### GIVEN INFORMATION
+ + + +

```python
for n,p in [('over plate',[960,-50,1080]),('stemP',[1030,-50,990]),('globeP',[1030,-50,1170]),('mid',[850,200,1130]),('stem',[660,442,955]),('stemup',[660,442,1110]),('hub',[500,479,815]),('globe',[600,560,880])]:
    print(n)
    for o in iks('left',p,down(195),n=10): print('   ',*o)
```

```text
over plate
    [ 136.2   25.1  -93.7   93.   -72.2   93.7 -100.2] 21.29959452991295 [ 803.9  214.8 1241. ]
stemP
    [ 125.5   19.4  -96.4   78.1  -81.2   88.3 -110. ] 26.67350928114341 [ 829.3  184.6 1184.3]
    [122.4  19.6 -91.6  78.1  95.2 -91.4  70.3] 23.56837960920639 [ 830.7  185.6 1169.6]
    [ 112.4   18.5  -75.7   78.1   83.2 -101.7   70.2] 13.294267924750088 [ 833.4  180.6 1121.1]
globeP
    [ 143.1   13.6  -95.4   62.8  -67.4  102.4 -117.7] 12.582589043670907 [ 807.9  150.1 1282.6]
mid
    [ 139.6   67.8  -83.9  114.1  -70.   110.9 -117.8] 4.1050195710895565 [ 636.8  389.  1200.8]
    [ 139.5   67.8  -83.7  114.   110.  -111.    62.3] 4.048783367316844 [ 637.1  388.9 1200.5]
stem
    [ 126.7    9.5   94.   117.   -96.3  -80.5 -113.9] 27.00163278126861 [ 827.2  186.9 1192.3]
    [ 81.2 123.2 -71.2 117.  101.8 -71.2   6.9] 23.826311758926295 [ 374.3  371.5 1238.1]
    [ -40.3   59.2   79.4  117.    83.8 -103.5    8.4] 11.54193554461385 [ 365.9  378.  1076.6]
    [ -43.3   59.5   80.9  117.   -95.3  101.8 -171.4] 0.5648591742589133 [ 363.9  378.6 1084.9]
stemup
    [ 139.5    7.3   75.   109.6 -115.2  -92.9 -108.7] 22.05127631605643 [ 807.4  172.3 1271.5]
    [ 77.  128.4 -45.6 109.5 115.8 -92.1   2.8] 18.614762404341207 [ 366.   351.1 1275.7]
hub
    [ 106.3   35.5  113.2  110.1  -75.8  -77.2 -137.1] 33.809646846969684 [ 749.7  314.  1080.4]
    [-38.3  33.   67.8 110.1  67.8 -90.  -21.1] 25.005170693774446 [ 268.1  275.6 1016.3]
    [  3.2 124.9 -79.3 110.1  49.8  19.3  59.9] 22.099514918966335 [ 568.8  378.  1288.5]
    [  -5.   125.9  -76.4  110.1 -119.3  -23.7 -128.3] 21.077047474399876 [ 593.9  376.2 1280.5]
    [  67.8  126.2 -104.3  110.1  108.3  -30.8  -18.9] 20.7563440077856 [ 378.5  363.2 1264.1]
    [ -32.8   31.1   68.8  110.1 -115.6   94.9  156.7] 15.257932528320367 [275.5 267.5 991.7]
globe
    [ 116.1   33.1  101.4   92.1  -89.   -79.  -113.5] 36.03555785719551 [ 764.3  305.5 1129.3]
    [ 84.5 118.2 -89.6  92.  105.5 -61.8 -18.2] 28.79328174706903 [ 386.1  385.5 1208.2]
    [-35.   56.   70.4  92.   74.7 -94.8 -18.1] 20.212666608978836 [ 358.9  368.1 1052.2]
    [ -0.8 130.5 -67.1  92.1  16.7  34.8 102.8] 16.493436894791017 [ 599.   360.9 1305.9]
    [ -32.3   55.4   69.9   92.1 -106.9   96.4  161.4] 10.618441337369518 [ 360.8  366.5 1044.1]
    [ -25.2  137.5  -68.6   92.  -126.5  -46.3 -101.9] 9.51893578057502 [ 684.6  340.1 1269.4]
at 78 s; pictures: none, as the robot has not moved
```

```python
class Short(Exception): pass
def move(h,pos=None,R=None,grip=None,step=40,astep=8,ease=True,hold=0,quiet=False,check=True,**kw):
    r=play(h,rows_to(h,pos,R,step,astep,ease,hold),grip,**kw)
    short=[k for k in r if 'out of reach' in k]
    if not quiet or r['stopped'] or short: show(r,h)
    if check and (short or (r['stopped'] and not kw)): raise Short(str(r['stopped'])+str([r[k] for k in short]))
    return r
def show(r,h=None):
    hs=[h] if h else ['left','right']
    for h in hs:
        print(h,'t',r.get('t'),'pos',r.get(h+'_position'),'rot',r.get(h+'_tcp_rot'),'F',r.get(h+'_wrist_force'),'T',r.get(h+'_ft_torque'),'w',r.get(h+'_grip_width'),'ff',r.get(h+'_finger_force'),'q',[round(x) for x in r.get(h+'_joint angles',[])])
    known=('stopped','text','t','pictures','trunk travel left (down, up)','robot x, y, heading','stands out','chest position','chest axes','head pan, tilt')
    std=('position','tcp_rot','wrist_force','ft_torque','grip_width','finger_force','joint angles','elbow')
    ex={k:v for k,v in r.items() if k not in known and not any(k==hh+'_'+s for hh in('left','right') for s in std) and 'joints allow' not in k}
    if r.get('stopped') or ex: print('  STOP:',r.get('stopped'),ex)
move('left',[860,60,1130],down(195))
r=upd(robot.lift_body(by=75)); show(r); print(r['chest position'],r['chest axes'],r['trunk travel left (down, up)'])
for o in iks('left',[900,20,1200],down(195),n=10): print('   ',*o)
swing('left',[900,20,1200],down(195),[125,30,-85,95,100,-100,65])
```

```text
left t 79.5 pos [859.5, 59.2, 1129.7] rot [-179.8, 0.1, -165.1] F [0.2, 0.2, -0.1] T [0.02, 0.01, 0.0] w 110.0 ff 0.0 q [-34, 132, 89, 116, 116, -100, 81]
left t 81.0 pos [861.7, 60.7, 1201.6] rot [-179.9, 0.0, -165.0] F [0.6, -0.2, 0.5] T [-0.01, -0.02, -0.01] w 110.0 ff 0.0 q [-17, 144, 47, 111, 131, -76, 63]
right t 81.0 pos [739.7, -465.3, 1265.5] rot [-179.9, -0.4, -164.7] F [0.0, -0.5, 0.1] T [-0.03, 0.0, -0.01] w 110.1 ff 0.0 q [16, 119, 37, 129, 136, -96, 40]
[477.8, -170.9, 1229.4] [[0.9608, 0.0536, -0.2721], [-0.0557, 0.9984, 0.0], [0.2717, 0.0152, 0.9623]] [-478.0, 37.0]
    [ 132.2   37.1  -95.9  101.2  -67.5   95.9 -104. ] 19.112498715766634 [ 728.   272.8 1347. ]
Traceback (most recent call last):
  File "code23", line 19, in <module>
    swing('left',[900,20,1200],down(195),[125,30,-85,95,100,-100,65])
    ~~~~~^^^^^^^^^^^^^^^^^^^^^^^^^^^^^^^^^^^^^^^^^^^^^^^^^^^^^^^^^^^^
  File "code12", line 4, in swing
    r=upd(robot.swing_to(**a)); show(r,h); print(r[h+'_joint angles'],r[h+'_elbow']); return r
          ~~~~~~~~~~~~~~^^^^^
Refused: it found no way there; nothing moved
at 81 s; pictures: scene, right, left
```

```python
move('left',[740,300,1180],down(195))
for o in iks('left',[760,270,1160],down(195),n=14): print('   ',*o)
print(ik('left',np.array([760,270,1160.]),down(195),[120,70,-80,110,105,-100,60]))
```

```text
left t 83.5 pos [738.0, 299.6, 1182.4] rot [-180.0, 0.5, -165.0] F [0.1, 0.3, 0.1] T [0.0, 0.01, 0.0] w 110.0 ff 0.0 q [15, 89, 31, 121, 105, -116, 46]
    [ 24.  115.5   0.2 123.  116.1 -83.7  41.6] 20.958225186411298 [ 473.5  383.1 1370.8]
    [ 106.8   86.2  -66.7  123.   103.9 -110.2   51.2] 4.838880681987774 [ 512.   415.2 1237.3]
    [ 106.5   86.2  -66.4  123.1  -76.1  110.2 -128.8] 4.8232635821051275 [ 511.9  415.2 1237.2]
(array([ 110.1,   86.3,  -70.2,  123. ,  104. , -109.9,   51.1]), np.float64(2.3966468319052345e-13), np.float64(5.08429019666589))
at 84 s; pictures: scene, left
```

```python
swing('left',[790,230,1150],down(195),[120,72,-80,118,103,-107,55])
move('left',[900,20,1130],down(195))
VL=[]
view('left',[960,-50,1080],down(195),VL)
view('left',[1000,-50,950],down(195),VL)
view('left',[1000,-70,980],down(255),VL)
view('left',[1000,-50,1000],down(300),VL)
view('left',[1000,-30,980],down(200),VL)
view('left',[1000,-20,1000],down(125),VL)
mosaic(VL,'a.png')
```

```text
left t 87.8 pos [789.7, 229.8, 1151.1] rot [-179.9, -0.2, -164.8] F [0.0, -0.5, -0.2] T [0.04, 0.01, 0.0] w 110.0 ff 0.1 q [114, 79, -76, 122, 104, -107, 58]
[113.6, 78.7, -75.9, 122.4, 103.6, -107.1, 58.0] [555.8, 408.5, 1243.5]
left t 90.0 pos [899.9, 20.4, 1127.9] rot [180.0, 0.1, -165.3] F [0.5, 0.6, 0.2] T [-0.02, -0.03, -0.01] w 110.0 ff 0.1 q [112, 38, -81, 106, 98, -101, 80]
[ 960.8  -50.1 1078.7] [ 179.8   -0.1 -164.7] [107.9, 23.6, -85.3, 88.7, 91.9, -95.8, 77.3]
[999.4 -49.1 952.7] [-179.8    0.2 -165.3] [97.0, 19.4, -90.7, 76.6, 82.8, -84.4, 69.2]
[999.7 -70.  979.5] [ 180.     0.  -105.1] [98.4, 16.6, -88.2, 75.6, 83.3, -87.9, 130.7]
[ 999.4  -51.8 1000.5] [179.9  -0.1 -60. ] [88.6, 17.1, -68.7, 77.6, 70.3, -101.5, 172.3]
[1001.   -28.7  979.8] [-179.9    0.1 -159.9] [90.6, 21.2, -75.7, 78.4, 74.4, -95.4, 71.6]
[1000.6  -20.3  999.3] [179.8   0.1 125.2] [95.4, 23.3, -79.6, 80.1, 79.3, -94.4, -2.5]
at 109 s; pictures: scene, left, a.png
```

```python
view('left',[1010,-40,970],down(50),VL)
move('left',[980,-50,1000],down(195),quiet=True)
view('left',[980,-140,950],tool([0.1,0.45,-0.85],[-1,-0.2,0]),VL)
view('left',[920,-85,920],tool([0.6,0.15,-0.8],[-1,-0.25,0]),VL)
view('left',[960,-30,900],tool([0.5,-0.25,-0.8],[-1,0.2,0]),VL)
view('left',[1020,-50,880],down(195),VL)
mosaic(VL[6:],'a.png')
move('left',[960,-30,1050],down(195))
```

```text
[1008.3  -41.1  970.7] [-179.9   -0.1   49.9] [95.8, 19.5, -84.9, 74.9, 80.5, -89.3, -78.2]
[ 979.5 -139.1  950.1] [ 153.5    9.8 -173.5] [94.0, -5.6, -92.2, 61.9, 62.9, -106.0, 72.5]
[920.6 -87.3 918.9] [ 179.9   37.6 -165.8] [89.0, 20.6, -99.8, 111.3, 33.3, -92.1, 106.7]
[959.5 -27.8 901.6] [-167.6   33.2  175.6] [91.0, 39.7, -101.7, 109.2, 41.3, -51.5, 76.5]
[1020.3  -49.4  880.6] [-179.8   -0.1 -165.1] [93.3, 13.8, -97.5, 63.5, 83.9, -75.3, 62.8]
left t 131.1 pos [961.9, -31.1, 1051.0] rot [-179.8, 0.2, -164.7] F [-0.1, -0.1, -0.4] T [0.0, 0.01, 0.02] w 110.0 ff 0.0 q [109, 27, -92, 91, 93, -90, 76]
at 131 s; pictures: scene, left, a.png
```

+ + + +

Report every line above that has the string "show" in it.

    if not quiet or r['stopped'] or short: show(r,h)
def show(r,h=None):
r=upd(robot.lift_body(by=75)); show(r); print(r['chest position'],r['chest axes'],r['trunk travel left (down, up)'])
    r=upd(robot.swing_to(**a)); show(r,h); print(r[h+'_joint angles'],r[h+'_elbow']); return r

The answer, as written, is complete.